How NetEase Cloud’s VQC Engine Balances Video Quality, Smoothness, and Latency

VQC’s Role in Video QoE

Video QoE comprises clarity, smoothness, and latency, jointly determined by network QoS, video processing algorithms, and the Video Quality Controller (VQC).

QoE Components

Network QoS: provides usable bandwidth.

Video processing algorithm: maximizes quality at a given bitrate.

VQC: controls bitrate for smoothness and latency, and balances clarity with smoothness.

NetEase Cloud VQC Implementation

The VQC design follows WebRTC’s module layout, consisting of four monitoring modules and a strategy module. Input parameters pass through the monitors, producing state results that the VQC strategy module uses to generate control signals for the video pipeline.

QualityScaller

Monitors current encoding quality, focusing on clarity and encoder stability. It receives QP thresholds, current frame QP, and frame‑drop statistics, then outputs a quality assessment.

QpSmoother uses exponential weighted accumulation to compute a statistical QP value: y = alpha * previous_y + (1 - alpha) * sample where sample is the current frame QP and alpha varies per encoder (e.g., 0.9995 for upper bound, 0.9999 for lower bound on OpenH264).

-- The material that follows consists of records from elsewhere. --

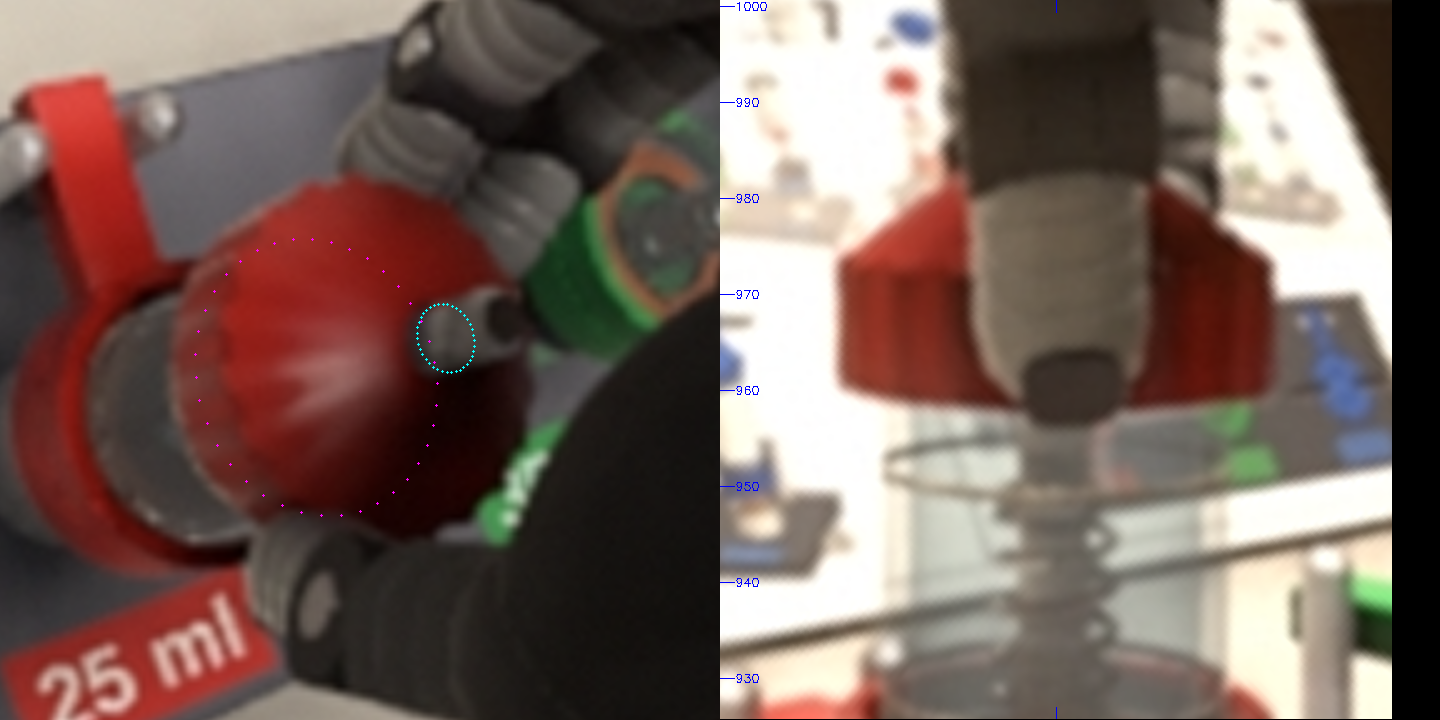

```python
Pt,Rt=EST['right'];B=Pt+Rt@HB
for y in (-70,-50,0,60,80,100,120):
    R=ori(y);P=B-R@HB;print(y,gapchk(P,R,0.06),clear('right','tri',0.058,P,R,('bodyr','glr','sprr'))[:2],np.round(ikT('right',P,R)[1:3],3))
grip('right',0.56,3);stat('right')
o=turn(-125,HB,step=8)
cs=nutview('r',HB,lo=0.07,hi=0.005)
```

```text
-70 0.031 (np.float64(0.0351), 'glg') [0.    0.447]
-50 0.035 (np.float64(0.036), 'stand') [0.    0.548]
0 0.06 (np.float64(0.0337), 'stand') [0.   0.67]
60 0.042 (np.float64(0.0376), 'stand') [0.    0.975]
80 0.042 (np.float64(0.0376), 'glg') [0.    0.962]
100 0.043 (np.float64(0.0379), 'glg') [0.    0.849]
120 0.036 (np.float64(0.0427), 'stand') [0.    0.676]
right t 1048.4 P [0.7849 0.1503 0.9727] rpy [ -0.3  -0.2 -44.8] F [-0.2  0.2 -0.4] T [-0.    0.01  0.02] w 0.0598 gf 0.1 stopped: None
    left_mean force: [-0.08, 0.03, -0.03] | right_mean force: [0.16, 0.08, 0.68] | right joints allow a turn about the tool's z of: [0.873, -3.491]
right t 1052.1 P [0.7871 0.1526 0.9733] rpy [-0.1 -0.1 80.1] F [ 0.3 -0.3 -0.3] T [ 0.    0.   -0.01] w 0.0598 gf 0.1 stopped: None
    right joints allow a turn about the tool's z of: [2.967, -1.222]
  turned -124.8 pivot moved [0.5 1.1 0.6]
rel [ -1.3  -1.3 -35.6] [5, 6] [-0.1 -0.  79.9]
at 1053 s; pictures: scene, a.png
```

Final QP statistics are compared against encoder‑specific thresholds (e.g., 24–37 for OpenH264) to judge video quality.

OveruseFrameDetector

Detects whether the current performance can sustain the target frame rate, influencing video smoothness. It takes target frame rate, resolution, CPU‑usage thresholds, and frame‑capture/send times, outputting a “CPU good” or “CPU bad” state.

RateAllocator

Decides bitrate allocation in mixed‑stream scenarios, distributing limited bandwidth among large and small streams, merging streams when bandwidth is scarce, and reducing downstream bandwidth when needed.

MediaOptimization

Monitors and adjusts real‑time bitrate and frame rate to prevent network congestion. It uses a funnel‑style FrameDropper that decides whether to drop frames based on accumulated bitrate versus a capacity linked to acceptable latency.

VQC Decision Model

The decision module aggregates results from all sub‑modules and user‑defined scene settings to adjust video parameters (resolution, frame rate, simulcast selection, codec, etc.). It contains two independent state machines (video‑quality and performance) and a policy engine that sets thresholds, chooses adaptation steps, and triggers further adjustments when needed.

Optimization Strategies

Resolution adjustment

Frame‑rate adjustment

Simulcast stream selection

Pre‑processing algorithm toggles

Codec adaptation

VQC supports configurable scenarios (communication, live streaming) and automatically adapts step sizes and paths based on extensive testing.

QA Summary

Q: How does rate‑controller handle simulcast in SFU forwarding mode? A: The server uses a configurable TopN strategy, allocating high‑quality streams to top viewers and lower‑quality streams to users with poorer network conditions.

Q: How is codec switching achieved without renegotiation? A: A private capability‑negotiation protocol inside the channel enables seamless codec switches without SDP exchange.

Q: How are key‑frame requests balanced for new participants? A: Each new user sends an intra‑request, but the receiver controls the key‑frame interval to avoid excessive traffic.

Overall, the article details the design of NetEase Cloud’s VQC system and its practical adjustments to improve video QoE, acknowledging trade‑offs and the need for scenario‑specific tuning.